The iJoin program seeks to manage risk by efficiently positioning your investment according to the program’s analysis and your personal risk tolerance, age, savings and retirement goals.

401k legislation is ever changing and the rules outlining the responsibilities of a fiduciary are clear. The penalties for a fiduciary who has knowingly or unknowingly participated in an act that may be detrimental to an employees account can be severe. All too often, significant ancillary investment, record keeping, advisory, and administration fees are subtracted without sponsors and participants knowing the full extent of how their accounts are being reduced. Starting in January 2012, new DOL legislation requiring detailed fee disclosure will go into effect to address the current inadequacy of the rules. Rules 408(b)(2), (effective April), and (404(a)(5), (effective within 60 days of rule 408(b)2), will finally enable plan sponsors and participants to make informed decisions regarding plan choices and allow for plan comparisons like never before. Plan sponsors are obligated to ensure that their plans will be in compliance with the rules, and, as previously mandated by the Pension Protection Act of 2006, that fees being charged are “reasonable”. 401k management companies can mitigate a plan sponsor liability, including potential penalties and litigation.

When it comes to risk, many investors just assume that it is the “price of admission” for being invested in the market. They think they will just have to go along for the ride. What they don’t realize is that there are 401k management companies to help manage risk – by understanding the market and carefully monitoring its movements. But this task is not something easily undertaken alone. It is a job best left to the techniques of 401k management companies who make it their mission to monitor the market each and every day.

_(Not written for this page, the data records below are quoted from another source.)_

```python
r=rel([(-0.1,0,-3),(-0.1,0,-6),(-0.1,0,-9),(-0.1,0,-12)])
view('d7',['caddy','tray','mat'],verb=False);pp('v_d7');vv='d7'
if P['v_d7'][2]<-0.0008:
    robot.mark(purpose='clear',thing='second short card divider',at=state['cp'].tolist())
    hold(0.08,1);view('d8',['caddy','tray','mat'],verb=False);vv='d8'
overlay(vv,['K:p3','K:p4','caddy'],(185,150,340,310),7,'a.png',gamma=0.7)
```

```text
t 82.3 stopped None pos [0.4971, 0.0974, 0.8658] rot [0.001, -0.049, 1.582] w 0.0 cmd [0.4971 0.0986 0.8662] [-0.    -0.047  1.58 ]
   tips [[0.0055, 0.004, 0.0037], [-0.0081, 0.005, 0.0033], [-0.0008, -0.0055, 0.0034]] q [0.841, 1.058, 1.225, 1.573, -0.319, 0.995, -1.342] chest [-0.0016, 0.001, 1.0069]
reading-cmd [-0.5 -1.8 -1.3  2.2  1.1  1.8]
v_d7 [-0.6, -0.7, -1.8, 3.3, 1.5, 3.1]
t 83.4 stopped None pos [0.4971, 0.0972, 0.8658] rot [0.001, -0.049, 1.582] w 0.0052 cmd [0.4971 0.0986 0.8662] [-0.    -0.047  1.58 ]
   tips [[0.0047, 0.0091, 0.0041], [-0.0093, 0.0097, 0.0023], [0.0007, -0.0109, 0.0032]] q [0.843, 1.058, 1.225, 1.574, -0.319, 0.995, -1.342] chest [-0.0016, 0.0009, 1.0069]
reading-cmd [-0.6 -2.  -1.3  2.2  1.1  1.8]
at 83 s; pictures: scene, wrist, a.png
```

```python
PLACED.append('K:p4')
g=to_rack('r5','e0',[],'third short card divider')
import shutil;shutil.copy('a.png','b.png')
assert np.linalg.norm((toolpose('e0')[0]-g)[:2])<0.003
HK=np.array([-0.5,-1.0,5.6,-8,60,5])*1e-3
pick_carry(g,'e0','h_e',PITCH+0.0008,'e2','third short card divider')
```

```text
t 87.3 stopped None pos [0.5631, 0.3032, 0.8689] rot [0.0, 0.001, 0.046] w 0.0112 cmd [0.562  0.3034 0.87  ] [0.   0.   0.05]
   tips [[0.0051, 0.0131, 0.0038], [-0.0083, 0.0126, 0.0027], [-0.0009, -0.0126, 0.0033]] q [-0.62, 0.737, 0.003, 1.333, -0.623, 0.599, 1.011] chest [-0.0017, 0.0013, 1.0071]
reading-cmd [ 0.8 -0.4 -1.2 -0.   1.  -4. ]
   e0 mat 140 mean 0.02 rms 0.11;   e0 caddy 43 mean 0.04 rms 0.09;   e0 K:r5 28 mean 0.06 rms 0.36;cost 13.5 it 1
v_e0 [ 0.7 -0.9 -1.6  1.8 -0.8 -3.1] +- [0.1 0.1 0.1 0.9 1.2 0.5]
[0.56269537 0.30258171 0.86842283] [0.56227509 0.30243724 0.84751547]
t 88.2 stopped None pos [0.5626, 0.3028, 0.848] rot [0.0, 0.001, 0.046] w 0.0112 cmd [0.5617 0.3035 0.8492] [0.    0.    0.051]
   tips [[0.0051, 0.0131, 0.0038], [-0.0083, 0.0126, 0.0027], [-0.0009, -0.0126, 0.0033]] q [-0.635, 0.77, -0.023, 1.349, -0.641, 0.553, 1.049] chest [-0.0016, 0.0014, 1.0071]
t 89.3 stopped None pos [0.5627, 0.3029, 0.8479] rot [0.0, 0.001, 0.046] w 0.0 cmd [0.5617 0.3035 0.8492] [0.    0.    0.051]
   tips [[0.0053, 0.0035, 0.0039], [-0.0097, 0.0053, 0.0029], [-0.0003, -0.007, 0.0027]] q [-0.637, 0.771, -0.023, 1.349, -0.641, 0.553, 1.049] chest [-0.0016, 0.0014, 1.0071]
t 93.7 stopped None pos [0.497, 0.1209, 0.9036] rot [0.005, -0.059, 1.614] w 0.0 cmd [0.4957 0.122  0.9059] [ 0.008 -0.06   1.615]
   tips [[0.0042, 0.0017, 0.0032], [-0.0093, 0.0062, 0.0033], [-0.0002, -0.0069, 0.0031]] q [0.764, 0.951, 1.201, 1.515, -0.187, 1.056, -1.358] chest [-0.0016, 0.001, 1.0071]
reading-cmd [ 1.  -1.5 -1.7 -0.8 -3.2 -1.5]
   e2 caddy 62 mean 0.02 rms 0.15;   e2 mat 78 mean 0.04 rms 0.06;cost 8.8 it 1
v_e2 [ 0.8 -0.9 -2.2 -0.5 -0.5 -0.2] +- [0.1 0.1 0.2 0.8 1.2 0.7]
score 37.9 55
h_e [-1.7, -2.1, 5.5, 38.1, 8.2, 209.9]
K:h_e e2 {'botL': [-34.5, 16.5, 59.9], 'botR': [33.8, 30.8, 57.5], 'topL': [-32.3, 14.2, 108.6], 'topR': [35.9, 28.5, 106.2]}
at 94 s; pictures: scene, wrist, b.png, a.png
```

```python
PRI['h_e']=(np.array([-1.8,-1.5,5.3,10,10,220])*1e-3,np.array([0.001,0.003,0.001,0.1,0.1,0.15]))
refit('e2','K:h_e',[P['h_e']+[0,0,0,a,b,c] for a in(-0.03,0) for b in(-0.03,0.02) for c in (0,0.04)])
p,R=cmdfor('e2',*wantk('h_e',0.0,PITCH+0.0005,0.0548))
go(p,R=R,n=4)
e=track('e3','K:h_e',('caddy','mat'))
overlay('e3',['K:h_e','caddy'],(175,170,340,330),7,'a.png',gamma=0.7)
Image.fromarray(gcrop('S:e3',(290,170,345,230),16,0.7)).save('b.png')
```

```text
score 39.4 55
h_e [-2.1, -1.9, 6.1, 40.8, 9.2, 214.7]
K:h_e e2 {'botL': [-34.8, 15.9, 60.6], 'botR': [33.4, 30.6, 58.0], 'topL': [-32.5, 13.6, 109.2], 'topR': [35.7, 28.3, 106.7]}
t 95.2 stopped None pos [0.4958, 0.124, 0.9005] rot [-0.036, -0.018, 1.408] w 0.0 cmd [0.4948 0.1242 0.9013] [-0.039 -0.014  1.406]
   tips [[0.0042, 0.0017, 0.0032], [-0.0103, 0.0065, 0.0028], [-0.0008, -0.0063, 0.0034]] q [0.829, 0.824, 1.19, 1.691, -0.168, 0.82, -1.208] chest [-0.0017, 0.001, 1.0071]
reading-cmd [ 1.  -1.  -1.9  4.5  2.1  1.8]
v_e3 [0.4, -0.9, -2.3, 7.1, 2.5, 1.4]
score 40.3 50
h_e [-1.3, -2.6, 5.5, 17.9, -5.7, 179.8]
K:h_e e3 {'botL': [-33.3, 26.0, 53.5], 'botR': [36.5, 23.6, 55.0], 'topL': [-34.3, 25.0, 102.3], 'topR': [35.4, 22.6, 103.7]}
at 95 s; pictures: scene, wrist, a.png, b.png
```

What can the iJoin participant enrollment solution provide your 401k plan participants?

  • Interactive and professional fund selection
  • Behavioral analysis portfolio diversification
  • Dynamic weighting based on individual circumstances and responses
  • Risk and reward strategies tailored to a participant’s specific circumstances

The iJoin program seeks to manage risk by efficiently positioning your investment according to the program’s analysis and your personal risk tolerance, age, savings and retirement goals. The process is designed to reduce volatility and favors capital preservation by selecting the asset classes and styles that are proving to be strong performers (positive momentum) and eliminating the asset classes that are experiencing poor performance (negative momentum). This program does not guarantee that your investment will be in the best performing fund over any given time period.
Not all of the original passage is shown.